Culture can manifest in the workplace in varying ways:

  • In person versus remote work (or a balance of the two)
  • The layout of workstations – open concept or lots of offices
  • Preferred communication channels – video conferences, group meetings, in person, or email
  • Attitudes about asking questions – acceptance of asking leaders questions; what happens if someone asks a “stupid” question
  • The way values or policies are interpreted – are organizational values just wall ornaments or taken as fundamental moral guidance; is it acceptable to violate a policy; does a policy really apply to everybody, including senior leaders

When we talk about culture, we are referring to an organization’s collective values, beliefs, norms, and practices, that in turn influence how people behave. Structures, processes, and policies can set more explicit parameters around organizational culture and how people can and should act. This is where board oversight can make a difference.

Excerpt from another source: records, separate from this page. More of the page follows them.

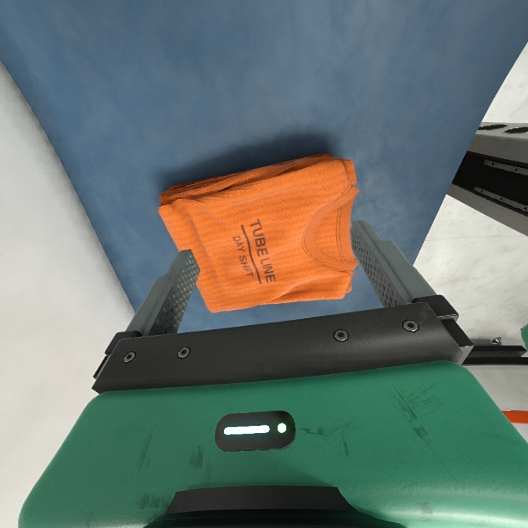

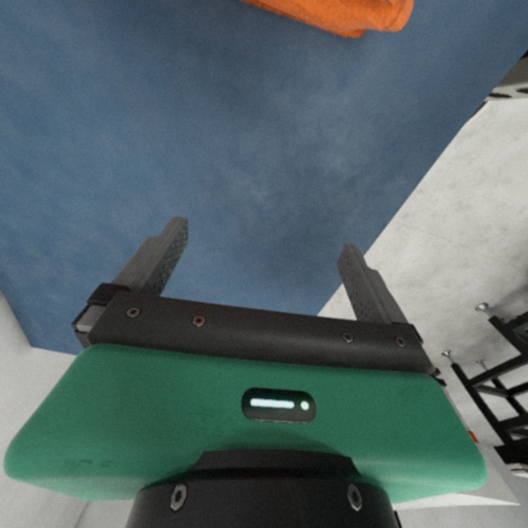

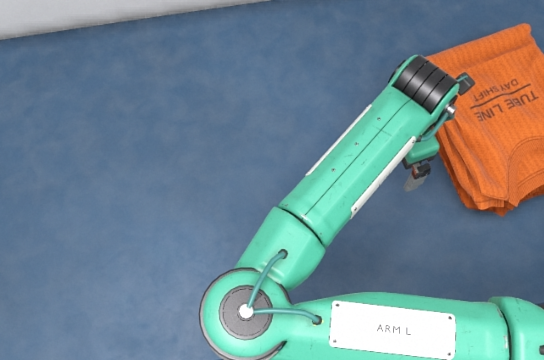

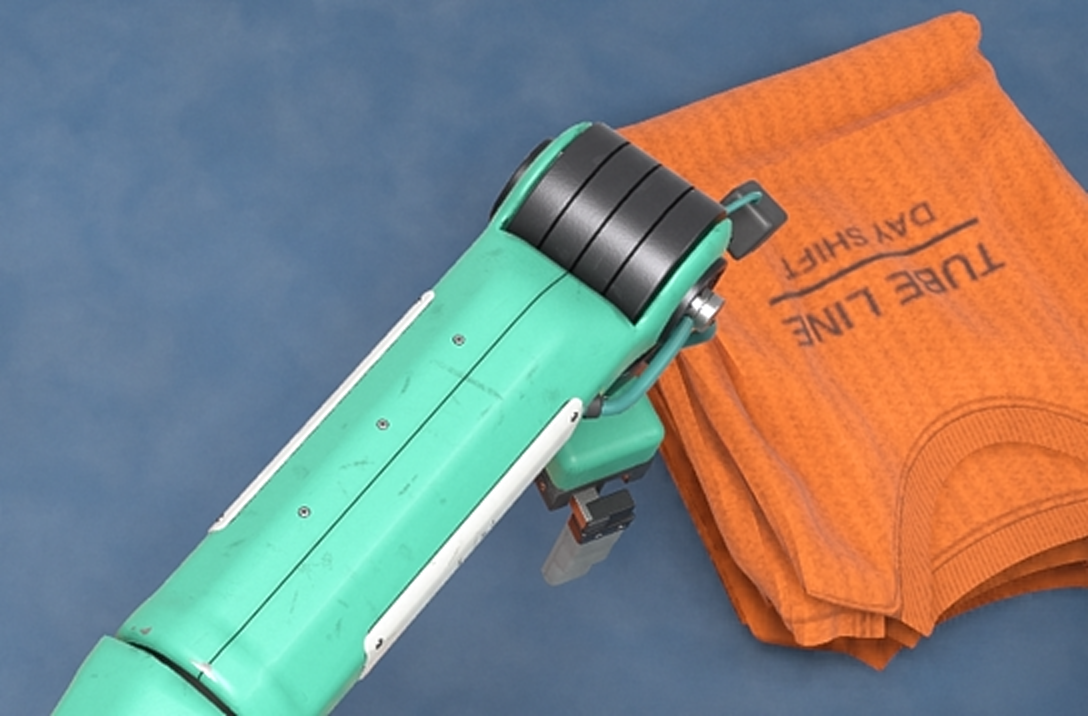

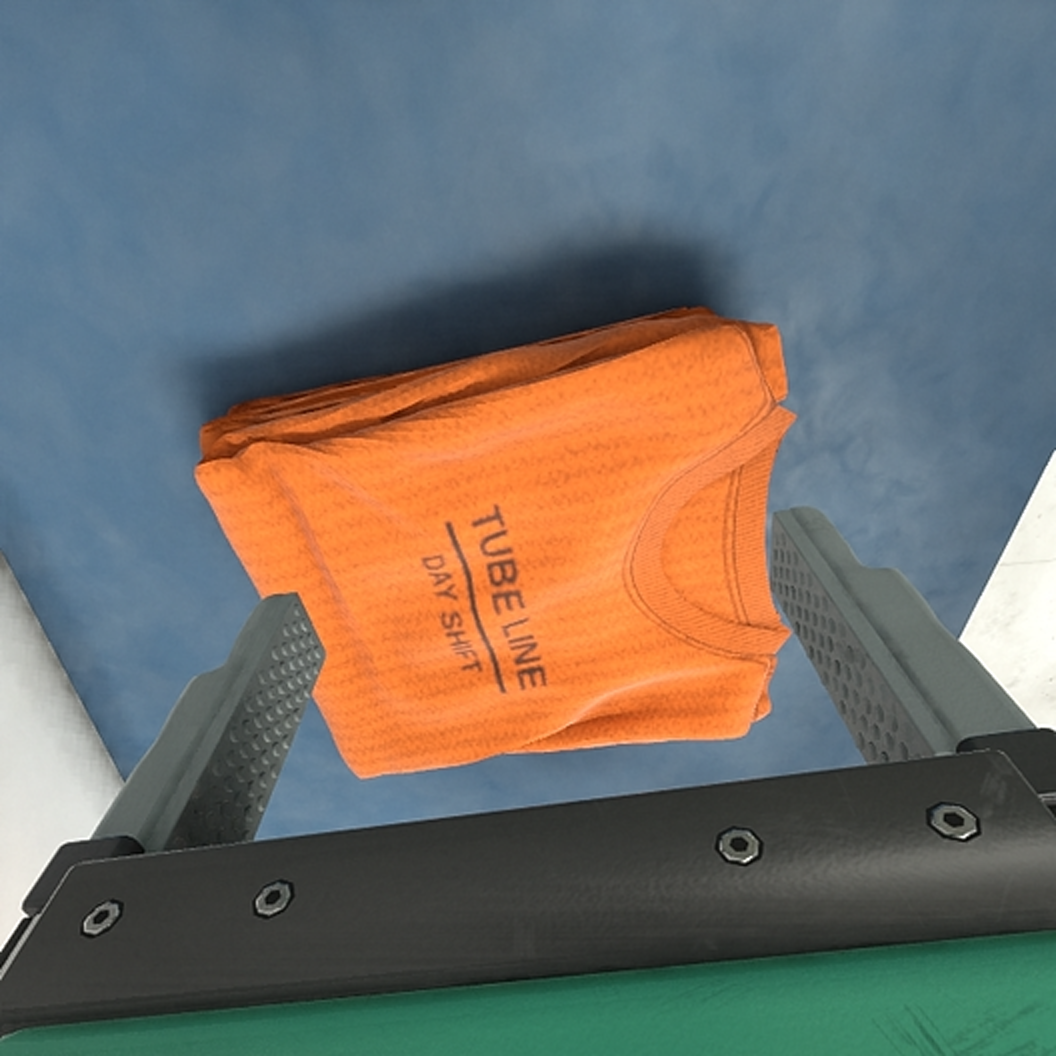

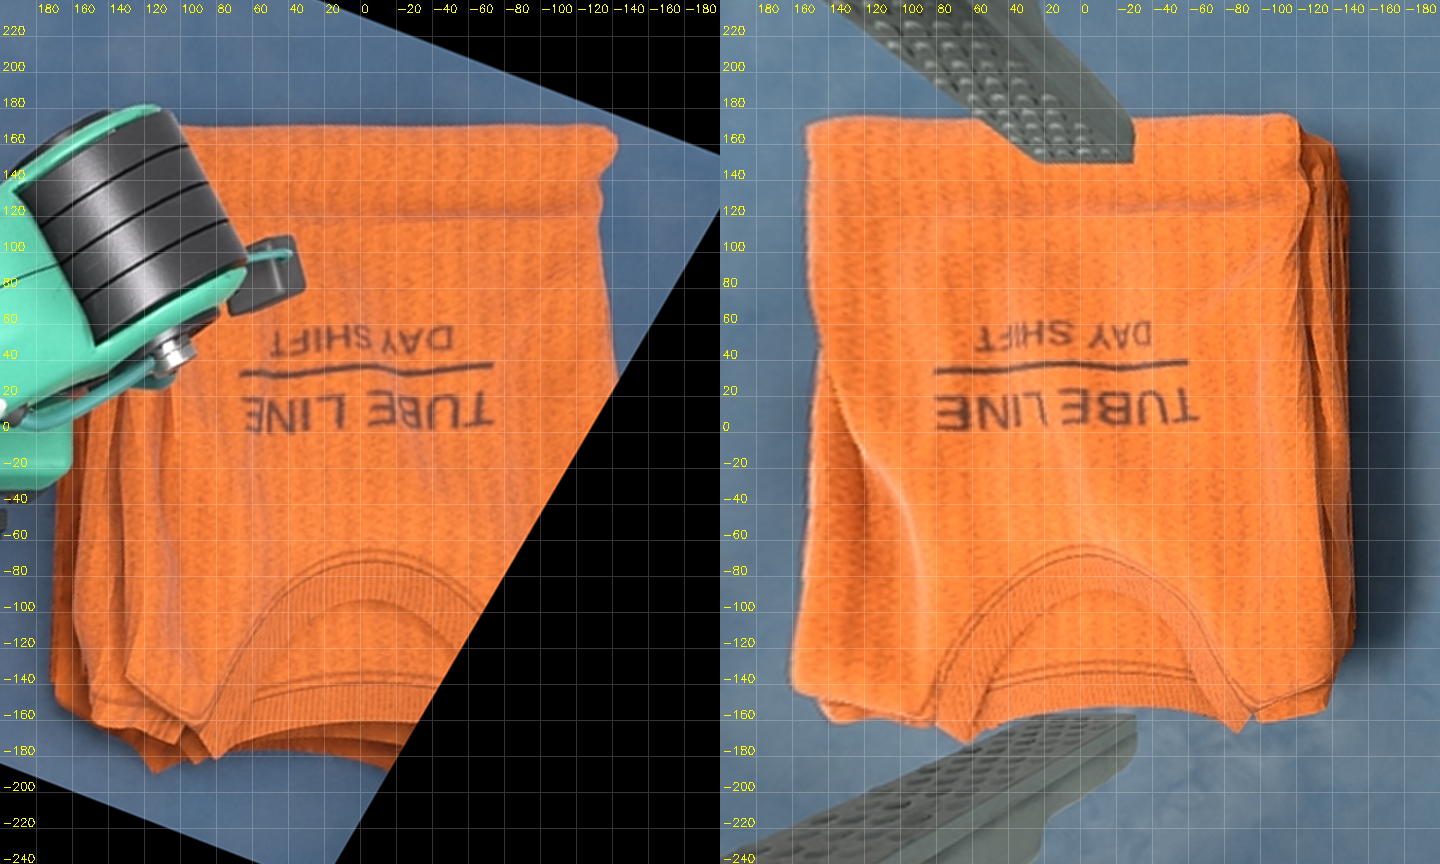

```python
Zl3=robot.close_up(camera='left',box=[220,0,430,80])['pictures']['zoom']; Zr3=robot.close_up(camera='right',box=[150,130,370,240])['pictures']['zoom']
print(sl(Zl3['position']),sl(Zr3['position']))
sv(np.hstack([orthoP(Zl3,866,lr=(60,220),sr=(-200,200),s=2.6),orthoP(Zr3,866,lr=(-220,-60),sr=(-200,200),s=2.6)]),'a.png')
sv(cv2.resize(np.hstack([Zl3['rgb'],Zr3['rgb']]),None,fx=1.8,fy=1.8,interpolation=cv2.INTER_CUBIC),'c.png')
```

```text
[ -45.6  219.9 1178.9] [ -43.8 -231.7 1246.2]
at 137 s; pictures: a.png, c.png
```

Culture is alive and evolves, with or without any intervention by the board or management. Organizations can take an active role in shaping culture to strengthen their talent, structures, and processes. Throughout this continuous evolution, the board needs to build an understanding of the culture and monitor it in order to provide direction where it sees risks and opportunities.

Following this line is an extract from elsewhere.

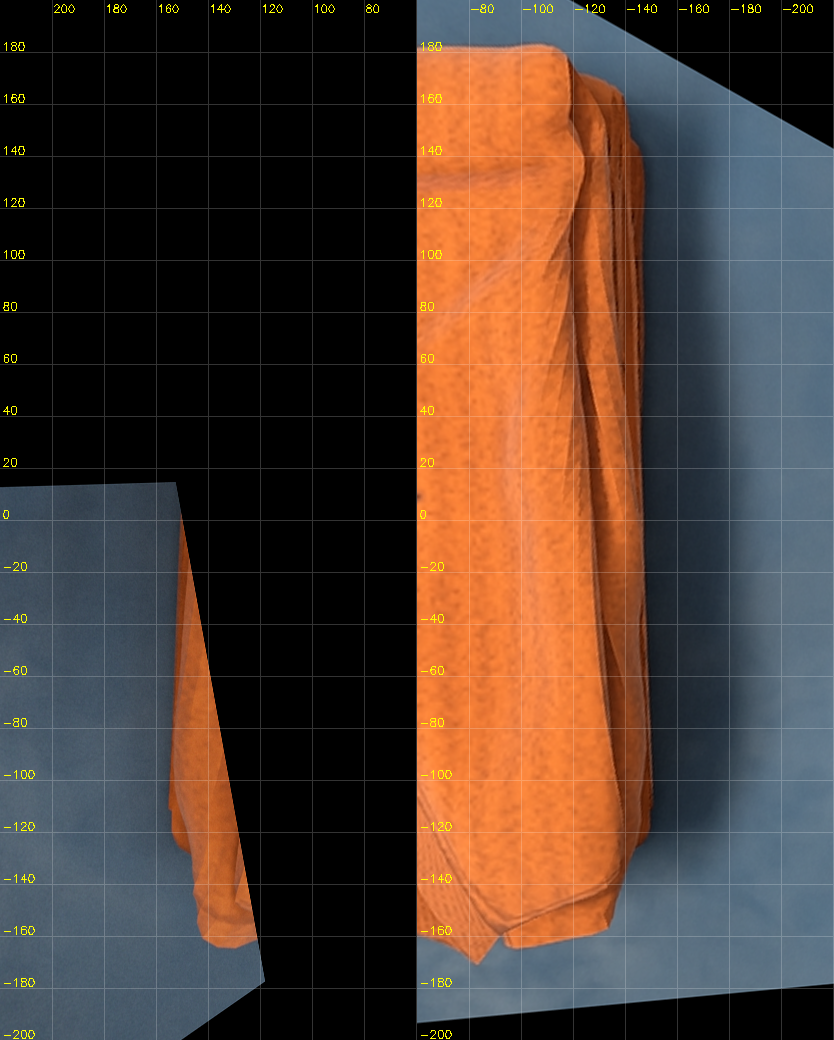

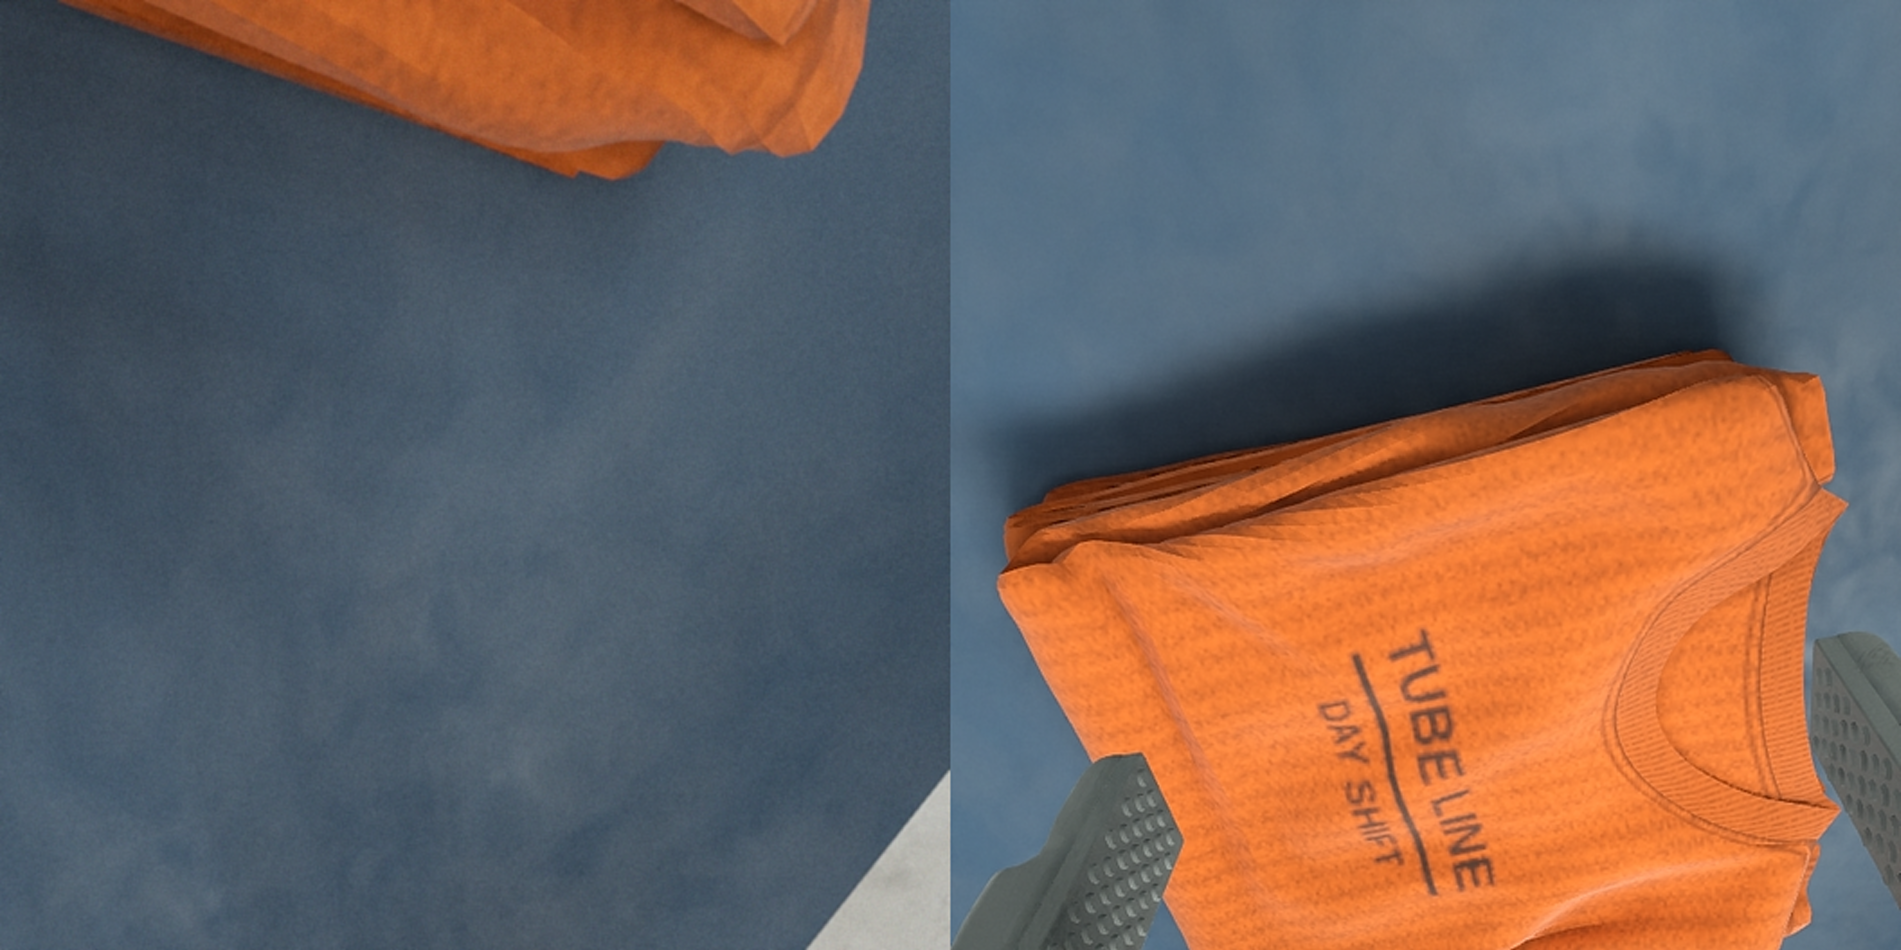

Effective boards deeply care about culture, as it can create existential risk for an organization, as well as great opportunities. Many boards focus on the risk lens only as this can have an immense impact if left unchecked. Culture risks can be hidden and may not always be immediately obvious – the board needs to pay attention to more subtle indicators of an unhealthy culture. Examples include:

  • A culture of downplaying or tolerating harassment
  • Creating a “toxic work environment” where people feel belittled and unsafe
  • A nonchalant attitude towards health and safety

There is a significant opportunity for boards in supporting and continuously improving a positive culture, as this can strengthen the organization and ultimately enable it to better deliver its mandate. The benefits of a strong culture include:

  • Competitive advantage when attracting and retaining talent
  • Employees are more engaged, leading to higher organizational effectiveness
  • Mutual support in the workplace can reduce stress, mental and physical illness, and injuries
  • Diverse and inclusive organizations achieve better results[3]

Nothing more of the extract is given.